As they entered the spacious pool and patio area facing a canal leading to the Intracoastal, each guest received a goblet of Veuve Clicquot Champagne and a pink rosé biscuit sprinkled with sea salt and rose petals. Set to a soundtrack of French music and situated against a backdrop of boxwood walls, waterfalls, and
banana-leaf-motif furnishings, the scene felt like something straight out of the 1969 French film The Swimming Pool.

“Kavita is the hostess with the mostess,” marvels Julius Jones, a former NFL running back with the Dallas Cowboys, Seattle Seahawks, and New Orleans Saints. “She is generous and well-known, and her house is breathtakingly beautiful.”
Following some alfresco conversation, Channe invited everyone inside for a four-course dinner she had planned with Fort Lauderdale chef Lenore Nolan Ryan. Party attendee Bianca Boie, who designed the home’s white-and-cream interior, explained that the spare decor was a resultant combination of Channe’s love of bringing the outdoors in and her penchant for dominant geometric shapes, as well as a “spiritual mix of crystals and purple amethyst sculpture.”
“Kavita is a strong personality and an intelligent girl with good taste,” continues Kobi Karp, a Miami architect and environmental designer. “She is an inspirational person by nature, so Kavita is all about the emotional aspects of decorating a home.”
The long, wooden dining table, situated under a rose quartz and crystal raindrop chandelier, showcased a fresh runner of greens with seeded eucalyptus, Italian Ruscus garland, and white garden roses from Ann’s Florist on Las Olas Boulevard. The place settings included hexagon dinner plates from Next, rose gold wine glasses from Amara, shot glasses from Wild Eye Designs, rose gold Anthropologie flatware, and quartz crystal napkin holders custom created by Boie.

The meal began with a Petrossian trio: Veuve Champagne paired with Kaluga Huso caviar on a blini with crème fraîche and chive; Channé Rosé with Kaluga caviar atop spaghetti, butter, and chive; and vodka with Ossetra caviar and homemade potato chips. The second course included a duo of lamb noisette topped with red curry spinach, and potato-crusted halibut with pomegranate beurre blanc glaze. Many dishes incorporated Channé Rosé.
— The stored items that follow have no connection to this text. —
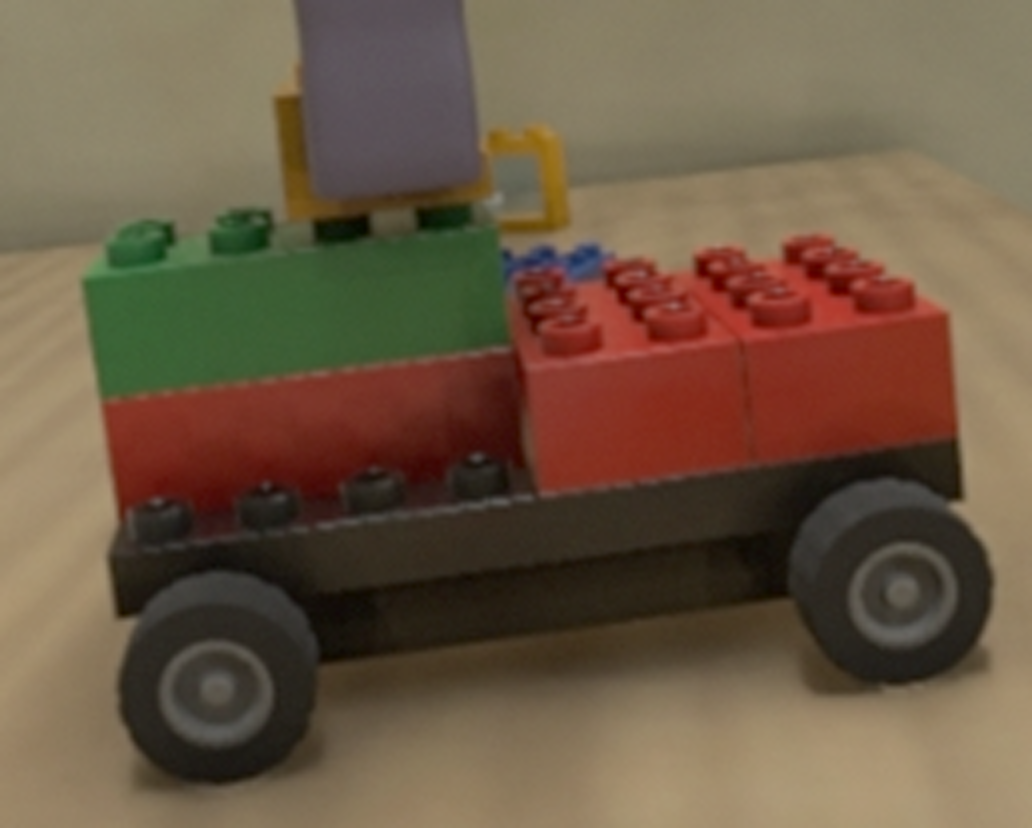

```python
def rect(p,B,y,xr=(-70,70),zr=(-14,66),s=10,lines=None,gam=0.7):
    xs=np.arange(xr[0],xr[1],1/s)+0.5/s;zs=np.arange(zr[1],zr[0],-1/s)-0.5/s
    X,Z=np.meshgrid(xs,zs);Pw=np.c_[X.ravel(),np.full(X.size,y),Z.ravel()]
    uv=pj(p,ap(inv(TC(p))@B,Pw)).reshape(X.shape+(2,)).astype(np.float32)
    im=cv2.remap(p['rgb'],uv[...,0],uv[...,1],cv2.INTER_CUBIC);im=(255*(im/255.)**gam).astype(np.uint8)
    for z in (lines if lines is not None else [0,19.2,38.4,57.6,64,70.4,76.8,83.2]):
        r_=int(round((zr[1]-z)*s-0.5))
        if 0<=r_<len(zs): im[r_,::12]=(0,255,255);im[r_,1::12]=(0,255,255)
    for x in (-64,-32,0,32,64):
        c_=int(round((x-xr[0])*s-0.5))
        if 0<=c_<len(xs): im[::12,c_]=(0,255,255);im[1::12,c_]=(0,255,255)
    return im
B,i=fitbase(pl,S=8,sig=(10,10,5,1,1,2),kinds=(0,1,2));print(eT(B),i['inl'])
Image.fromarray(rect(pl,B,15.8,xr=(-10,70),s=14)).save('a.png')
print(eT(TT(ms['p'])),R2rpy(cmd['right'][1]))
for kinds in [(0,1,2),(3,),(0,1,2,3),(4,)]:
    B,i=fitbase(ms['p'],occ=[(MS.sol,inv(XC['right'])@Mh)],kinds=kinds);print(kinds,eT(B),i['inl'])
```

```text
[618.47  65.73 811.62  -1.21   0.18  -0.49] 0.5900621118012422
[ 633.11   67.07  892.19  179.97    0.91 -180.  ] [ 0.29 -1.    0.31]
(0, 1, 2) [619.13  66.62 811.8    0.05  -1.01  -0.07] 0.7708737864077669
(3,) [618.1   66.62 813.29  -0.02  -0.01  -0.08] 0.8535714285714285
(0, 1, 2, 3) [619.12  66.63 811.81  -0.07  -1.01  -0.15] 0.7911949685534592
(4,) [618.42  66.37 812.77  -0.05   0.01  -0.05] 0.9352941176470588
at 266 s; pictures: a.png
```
“Like a painter, I took a blank canvas and did wine tastings to see how well I could cook with Kavita’s rosé, which has a bright, effervescent flavor profile,” says Ryan, the chef. “I wanted to show that rosé is more than an afternoon drink.”
Dessert was also a trio: a Channé Rosé–poached peppered pear served alongside a tarte tropézienne with raspberry sauce made with Channé Rosé and lace Florentine cookies with chocolate ganache. A final course of French baguettes and assorted cheeses—Cambozola blue cheese, creamy California Cowgirl goat cheese, and semi-soft French Alpine cow’s milk cheese—added another touch of European delight.
As the evening came to a close, attendees raved about the food and wine with more kudos to Channe’s hospitality in her exquisite, though unpretentious, home. “Kavita is a special person who is inspirational, passionate, and enthusiastic about everything she does,” says Jeremy Nickel, owner of The Vineyard House in Napa, California, and a second-generation vintner.
Compliments like these make Channe tick. She wants her friends to depart feeling like the event was a one-of-a-kind experience that they will long remember. “I like it when guests say they love the food and wine,” she says. “It gives me the energy to keep going.”